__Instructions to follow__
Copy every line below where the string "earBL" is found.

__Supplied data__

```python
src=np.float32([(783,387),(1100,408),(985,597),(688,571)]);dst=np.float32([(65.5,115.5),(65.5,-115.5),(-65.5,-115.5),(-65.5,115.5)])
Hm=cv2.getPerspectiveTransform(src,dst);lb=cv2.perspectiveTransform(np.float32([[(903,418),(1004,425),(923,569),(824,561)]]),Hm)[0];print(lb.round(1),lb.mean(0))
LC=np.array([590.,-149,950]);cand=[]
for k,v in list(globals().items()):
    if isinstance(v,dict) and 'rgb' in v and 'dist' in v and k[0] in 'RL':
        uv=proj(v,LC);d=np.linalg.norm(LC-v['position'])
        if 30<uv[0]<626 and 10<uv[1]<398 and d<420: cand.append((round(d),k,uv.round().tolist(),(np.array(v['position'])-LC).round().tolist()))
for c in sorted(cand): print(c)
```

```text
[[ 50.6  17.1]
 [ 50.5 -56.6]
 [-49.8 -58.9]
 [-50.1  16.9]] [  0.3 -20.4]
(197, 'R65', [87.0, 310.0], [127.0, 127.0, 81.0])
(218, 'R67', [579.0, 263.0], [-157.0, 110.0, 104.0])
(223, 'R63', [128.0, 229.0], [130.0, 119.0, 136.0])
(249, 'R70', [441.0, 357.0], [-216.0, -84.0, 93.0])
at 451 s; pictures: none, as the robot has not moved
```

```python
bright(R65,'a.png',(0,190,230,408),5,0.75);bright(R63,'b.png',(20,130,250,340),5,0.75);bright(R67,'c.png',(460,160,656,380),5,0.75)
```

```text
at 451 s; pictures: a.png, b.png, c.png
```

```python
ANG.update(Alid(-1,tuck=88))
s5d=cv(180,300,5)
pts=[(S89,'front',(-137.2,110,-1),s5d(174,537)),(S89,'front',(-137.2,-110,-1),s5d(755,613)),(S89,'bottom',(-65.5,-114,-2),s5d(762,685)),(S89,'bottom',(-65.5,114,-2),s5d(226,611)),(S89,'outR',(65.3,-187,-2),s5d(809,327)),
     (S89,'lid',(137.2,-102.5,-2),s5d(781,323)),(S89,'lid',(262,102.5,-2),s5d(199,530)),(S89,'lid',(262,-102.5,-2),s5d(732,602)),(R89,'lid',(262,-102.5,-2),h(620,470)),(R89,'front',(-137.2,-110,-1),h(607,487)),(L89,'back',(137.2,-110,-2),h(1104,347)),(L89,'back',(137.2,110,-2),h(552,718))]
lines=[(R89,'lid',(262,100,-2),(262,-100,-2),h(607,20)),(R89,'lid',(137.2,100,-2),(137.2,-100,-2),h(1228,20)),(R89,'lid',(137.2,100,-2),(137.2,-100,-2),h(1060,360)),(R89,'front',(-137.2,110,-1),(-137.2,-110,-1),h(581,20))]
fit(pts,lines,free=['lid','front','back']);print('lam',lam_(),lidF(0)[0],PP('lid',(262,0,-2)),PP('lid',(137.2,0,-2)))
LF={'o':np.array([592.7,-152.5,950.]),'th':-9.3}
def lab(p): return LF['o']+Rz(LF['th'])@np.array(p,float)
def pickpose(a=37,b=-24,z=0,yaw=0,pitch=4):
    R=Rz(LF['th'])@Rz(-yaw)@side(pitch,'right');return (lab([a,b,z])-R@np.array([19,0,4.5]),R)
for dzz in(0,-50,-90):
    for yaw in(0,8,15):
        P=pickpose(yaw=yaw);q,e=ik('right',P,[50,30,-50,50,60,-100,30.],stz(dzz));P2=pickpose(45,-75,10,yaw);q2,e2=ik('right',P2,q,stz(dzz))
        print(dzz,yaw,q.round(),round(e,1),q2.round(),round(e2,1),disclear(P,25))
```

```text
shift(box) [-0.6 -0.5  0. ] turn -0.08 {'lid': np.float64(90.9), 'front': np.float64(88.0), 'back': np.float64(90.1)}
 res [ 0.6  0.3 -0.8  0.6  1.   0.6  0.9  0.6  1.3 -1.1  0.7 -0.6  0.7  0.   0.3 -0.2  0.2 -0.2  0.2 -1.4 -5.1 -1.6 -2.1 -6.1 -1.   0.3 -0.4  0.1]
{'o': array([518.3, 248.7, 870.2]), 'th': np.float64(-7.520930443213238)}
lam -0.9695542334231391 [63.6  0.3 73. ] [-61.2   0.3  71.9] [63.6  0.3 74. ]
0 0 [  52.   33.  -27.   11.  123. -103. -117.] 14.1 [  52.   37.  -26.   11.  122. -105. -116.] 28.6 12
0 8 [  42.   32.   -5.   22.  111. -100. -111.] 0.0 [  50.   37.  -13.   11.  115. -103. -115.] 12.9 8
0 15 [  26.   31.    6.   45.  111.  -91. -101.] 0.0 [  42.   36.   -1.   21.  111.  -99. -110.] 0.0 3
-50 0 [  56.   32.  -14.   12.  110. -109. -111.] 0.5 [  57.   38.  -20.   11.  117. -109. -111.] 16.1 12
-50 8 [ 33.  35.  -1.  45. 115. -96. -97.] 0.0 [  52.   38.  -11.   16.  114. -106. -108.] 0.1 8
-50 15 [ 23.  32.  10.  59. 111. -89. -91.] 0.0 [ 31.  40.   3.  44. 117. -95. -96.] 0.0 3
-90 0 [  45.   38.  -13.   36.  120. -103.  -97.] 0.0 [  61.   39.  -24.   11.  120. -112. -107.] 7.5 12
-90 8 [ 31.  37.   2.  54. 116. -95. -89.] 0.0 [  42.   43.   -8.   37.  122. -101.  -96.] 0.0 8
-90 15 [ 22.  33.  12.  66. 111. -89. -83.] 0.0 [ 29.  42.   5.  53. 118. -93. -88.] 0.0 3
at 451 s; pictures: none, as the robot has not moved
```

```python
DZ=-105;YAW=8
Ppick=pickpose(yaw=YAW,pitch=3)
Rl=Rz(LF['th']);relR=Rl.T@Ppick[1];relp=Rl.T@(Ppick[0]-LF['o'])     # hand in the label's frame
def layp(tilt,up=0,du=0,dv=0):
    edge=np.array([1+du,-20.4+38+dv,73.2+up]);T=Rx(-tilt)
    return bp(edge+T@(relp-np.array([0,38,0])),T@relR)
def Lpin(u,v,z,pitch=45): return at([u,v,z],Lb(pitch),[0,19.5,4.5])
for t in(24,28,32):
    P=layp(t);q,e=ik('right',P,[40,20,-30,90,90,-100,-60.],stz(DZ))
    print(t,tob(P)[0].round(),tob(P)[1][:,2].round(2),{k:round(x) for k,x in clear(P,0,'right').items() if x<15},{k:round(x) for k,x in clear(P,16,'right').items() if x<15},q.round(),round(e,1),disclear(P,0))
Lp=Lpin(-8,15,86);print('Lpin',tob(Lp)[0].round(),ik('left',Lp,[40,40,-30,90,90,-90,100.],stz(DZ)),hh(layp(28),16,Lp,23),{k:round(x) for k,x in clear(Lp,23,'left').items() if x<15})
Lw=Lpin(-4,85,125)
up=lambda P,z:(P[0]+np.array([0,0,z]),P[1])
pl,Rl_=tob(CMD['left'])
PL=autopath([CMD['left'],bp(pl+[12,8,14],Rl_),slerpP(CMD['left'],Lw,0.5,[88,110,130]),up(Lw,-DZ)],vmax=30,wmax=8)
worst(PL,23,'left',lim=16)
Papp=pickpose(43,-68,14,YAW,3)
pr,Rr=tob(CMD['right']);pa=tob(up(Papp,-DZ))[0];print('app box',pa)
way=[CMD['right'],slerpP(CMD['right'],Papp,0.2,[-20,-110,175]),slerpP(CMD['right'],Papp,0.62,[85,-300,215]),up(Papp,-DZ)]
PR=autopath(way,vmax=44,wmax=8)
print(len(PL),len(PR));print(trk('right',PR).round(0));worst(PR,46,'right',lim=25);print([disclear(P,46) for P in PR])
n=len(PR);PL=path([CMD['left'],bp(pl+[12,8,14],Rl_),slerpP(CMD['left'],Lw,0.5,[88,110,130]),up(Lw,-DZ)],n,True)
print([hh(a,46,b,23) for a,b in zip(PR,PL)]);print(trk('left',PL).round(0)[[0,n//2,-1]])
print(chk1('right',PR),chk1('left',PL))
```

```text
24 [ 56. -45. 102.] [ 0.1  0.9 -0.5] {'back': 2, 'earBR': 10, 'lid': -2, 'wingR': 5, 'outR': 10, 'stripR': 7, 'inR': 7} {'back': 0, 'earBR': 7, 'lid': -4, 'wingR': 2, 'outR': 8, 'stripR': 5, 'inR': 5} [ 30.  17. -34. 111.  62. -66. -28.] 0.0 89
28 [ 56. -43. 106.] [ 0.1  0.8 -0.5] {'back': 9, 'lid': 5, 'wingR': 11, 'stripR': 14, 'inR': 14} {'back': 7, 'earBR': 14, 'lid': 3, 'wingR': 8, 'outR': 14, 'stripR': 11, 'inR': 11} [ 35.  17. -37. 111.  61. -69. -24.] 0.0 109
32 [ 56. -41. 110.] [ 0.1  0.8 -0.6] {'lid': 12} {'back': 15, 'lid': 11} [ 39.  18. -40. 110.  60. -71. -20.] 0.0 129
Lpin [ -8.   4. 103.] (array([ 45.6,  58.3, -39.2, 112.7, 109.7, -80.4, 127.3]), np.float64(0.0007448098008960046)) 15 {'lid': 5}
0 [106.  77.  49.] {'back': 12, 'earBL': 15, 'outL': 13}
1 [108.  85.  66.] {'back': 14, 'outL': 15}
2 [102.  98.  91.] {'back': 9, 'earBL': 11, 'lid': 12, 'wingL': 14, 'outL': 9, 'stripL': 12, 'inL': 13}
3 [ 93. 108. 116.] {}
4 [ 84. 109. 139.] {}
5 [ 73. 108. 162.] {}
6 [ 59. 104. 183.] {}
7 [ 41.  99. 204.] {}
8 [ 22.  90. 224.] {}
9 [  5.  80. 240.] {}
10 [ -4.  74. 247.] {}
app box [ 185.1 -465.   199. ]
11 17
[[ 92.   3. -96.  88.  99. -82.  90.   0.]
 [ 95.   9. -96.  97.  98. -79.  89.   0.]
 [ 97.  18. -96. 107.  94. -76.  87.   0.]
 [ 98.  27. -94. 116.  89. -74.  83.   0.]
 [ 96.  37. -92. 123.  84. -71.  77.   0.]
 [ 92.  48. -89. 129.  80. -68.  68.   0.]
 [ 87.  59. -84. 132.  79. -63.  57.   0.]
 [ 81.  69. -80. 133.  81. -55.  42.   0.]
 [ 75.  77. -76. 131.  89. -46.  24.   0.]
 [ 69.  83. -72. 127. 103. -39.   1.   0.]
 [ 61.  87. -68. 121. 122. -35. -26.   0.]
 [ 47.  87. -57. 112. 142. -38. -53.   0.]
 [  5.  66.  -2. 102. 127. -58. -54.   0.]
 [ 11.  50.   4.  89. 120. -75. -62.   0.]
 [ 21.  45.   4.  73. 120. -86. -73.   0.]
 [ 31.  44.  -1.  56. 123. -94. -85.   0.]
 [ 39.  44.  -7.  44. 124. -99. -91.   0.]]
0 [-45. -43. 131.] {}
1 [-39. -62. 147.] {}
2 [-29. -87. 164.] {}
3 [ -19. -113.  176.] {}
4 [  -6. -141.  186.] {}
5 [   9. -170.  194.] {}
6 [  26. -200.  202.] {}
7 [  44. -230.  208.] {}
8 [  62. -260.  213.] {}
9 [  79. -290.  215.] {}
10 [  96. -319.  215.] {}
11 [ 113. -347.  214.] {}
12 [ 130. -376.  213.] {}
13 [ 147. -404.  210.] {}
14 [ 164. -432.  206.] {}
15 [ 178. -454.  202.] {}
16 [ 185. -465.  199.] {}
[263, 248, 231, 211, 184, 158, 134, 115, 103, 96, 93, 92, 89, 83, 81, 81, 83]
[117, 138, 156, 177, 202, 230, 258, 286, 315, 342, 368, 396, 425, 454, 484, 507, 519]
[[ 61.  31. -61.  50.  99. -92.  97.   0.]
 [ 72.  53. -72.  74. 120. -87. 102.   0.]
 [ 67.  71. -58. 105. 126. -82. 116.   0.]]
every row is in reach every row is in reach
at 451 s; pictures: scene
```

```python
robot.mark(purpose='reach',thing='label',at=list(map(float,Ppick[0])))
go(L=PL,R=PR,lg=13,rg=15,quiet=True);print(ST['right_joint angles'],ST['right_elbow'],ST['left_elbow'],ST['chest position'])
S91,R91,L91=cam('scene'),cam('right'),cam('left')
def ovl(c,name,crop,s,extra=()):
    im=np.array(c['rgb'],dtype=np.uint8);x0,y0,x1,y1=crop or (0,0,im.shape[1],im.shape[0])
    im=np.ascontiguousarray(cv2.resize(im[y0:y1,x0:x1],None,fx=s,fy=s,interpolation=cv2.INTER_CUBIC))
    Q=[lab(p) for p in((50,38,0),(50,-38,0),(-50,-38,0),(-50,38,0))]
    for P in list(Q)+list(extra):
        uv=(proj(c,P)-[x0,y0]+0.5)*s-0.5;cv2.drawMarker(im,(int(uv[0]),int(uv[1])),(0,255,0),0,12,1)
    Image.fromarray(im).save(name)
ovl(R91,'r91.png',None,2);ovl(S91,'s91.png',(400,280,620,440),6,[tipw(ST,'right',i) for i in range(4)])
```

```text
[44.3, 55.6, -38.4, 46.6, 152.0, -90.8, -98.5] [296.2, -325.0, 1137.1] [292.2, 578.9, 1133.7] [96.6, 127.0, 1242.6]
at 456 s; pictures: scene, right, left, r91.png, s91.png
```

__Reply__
0 [106.  77.  49.] {'back': 12, 'earBL': 15, 'outL': 13}
2 [102.  98.  91.] {'back': 9, 'earBL': 11, 'lid': 12, 'wingL': 14, 'outL': 9, 'stripL': 12, 'inL': 13}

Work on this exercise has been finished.